In honor of dreams, I wrote about another familiar phenomenon:

Falling in Sleep

It disturbs us.
A nightmare we can't quite recall,
where a hint of evil lingers:
an apple that's too polished,
a clown whose grin is too wide,
an argument too easily won.

It happens when we think it won't.
in the No Man's Land of our minds,
and just as we're settling into our canoes
it's over the ledge,
hearts expanding, filling
each limb with rushing air,
until the bungee cord around our waists
takes back some slack and we bounce,
midair,
blood bubbling in our ears,
legs twitching as we wonder,
why didn't my heart burst?

Monday, September 27, 2010

Not Afraid . . . to admit how much I love Eminem

I know, it's not like the album is new or anything, but whenever one of his songs comes on the radio, I can't help but admire the man.  He truly has a gift for writing, besides being a great performer.  When he first came out I think I was a little ashamed to say I admired him (for tendencies toward misogyny, homophobia, etc), but even then I was blown away by the way he twisted words, rhyming them internally, externally, slant-ways, you name it.  From 2000's "The Way I Am":

And since birth I've been cursed with this curse to just curse
And just blurt this berserk and bizarre sh-t that works
And it sells and it helps in itself to relieve
All this tension dispensin' these sentences
Gettin' this stress that's been eatin' me recently off of this chest
And I rest again peacefully . . .
But at least have the decency in you
To leave me alone, when you freaks see me out
In the streets when I'm eatin' or feedin' my daughter
To not come and speak to me . . .
I don't know you and no,
I don't owe you a mo-therf--k-in' thing
I'm not Mr.

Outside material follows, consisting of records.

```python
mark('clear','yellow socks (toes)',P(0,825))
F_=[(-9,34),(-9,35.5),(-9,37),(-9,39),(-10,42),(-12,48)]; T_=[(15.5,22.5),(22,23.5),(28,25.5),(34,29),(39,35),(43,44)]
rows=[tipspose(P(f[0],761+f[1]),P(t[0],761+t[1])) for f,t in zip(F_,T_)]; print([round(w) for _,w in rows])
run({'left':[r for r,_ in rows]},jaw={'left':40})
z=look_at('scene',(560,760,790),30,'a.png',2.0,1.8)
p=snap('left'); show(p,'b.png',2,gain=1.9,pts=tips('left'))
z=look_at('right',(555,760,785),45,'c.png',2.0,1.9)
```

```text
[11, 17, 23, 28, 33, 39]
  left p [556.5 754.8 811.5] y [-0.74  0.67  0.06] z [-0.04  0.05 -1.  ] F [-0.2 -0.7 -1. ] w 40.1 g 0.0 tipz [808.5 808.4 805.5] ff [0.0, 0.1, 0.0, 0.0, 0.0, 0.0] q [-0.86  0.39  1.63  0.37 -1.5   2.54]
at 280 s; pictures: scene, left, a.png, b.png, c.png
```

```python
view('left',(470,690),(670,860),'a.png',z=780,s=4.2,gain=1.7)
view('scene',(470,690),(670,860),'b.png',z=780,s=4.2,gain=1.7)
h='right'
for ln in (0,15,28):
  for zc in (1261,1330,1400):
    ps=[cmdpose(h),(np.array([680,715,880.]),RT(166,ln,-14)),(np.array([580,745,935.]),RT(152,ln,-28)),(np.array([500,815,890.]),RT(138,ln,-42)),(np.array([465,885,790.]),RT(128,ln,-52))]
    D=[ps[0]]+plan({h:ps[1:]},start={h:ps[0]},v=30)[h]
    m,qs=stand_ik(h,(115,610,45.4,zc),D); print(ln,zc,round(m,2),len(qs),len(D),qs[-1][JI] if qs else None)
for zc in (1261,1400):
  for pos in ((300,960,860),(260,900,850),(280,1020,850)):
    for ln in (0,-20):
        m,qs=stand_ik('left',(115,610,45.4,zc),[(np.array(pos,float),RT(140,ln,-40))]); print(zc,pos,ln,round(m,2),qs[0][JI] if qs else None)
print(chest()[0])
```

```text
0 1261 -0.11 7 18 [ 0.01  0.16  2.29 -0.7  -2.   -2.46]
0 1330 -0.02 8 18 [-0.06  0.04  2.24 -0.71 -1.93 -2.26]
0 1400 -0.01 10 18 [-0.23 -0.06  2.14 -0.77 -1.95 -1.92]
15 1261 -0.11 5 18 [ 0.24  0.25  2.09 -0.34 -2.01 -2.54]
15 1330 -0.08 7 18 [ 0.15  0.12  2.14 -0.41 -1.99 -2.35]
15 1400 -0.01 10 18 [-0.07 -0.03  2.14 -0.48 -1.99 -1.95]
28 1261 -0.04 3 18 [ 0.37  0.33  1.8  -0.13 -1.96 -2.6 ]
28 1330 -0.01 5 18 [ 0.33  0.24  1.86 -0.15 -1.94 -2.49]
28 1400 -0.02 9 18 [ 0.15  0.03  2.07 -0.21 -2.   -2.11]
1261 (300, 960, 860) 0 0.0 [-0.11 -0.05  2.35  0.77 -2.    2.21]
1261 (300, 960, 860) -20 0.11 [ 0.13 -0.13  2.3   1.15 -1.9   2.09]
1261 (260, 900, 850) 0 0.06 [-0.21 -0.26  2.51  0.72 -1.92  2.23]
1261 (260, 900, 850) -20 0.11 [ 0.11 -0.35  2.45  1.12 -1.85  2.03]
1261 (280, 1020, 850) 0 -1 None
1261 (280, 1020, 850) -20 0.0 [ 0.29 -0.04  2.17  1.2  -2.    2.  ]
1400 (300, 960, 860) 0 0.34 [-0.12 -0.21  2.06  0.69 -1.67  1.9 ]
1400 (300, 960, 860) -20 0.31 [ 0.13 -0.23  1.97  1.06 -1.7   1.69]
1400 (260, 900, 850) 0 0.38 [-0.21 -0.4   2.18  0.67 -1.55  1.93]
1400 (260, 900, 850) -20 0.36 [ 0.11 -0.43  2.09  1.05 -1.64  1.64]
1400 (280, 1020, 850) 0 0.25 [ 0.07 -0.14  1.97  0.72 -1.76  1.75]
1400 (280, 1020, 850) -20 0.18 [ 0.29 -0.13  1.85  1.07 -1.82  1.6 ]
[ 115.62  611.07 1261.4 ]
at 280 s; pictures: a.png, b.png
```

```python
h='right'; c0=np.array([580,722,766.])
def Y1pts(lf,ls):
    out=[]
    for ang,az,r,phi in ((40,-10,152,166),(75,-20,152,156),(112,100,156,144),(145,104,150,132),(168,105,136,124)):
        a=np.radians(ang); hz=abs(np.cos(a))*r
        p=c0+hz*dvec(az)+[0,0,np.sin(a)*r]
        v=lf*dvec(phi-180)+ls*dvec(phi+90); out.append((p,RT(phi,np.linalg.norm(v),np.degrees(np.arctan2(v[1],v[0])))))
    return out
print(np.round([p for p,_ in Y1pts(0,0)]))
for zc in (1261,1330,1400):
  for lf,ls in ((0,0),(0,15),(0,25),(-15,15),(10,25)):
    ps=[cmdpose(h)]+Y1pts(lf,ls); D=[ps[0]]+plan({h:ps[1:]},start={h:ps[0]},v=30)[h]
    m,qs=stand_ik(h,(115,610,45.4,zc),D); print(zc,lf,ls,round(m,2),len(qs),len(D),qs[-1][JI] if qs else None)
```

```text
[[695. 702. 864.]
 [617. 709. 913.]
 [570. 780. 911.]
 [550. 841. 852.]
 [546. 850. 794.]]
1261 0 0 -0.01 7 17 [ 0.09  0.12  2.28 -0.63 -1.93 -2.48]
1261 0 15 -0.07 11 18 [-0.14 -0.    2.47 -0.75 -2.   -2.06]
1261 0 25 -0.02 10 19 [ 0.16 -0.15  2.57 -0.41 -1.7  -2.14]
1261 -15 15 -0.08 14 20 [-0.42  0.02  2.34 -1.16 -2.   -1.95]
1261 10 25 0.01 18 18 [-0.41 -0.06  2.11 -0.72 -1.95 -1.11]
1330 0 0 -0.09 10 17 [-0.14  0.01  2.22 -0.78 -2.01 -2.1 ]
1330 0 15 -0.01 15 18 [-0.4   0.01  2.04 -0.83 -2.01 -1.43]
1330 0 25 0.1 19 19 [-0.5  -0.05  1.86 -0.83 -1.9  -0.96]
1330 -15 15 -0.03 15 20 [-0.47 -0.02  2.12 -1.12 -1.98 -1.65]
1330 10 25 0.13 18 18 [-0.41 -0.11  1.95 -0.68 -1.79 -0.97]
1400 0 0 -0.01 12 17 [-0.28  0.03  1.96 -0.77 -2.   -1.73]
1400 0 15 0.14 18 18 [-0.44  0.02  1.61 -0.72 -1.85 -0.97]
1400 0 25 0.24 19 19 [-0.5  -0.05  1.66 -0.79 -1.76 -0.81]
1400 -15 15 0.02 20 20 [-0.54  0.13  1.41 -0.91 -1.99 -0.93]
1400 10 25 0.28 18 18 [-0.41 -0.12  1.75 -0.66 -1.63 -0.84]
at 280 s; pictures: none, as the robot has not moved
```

N'Sync, I'm not what your friends think
I'm not Mr. Friendly, I can be a prick
If you tempt me my tank is on empty . . .
No patience is in me and if you offend me
I'm liftin' you 10 feet . . . in the air
I don't care who is there and who saw me destroy you
Go call you a lawyer, file you a lawsuit
I'll smile in the courtroom and buy you a wardrobe
I'm tired of arguin' . . .
I don't mean to be mean but that's all I can be is just me

Now if you listen to him when he's featured on another artist's song--Drake's "Forever," for example--his verse blows everyone else out of the water.  I don't know if he's just angrier than Kanye or Lil Wayne, but his rhymes have so much power behind them, you can't help but really feel them.  Look at the difference between "The Way I Am" and these lyrics from "Not Afraid" and you can tell how he's changed and matured more with the imagery--it's not as literal:

It was my decision to get clean, I did it for me
Admittedly I probably did it subliminally for you
So I could come back a brand new me, you helped see me through
And don’t even realize what you did, 'cause believe me you
I been through the ringer, but they can do little to the middle finger
I think I got a tear in my eye, I feel like the king of
My world, haters can make like bees with no stingers and drop dead
No more beef flingers, no more drama from now on, I promise
To focus solely on handling my responsibilities as a father
So I solemnly swear to always treat this roof like my daughters and raise it
You couldn’t lift a single shingle on it
Cause the way I feel, I’m strong enough to go to the club
Or the corner pub and lift the whole liquor counter up
Cause I’m raising the bar, I shoot for the moon
But I’m too busy gazing at stars, I feel amazing . . .

Of course this is not the first time someone has used rap as an example of poetry, but I love seeing it evolve.  I have a special admiration for rappers because they actually get up there, having memorized numerous rhymes, and perform.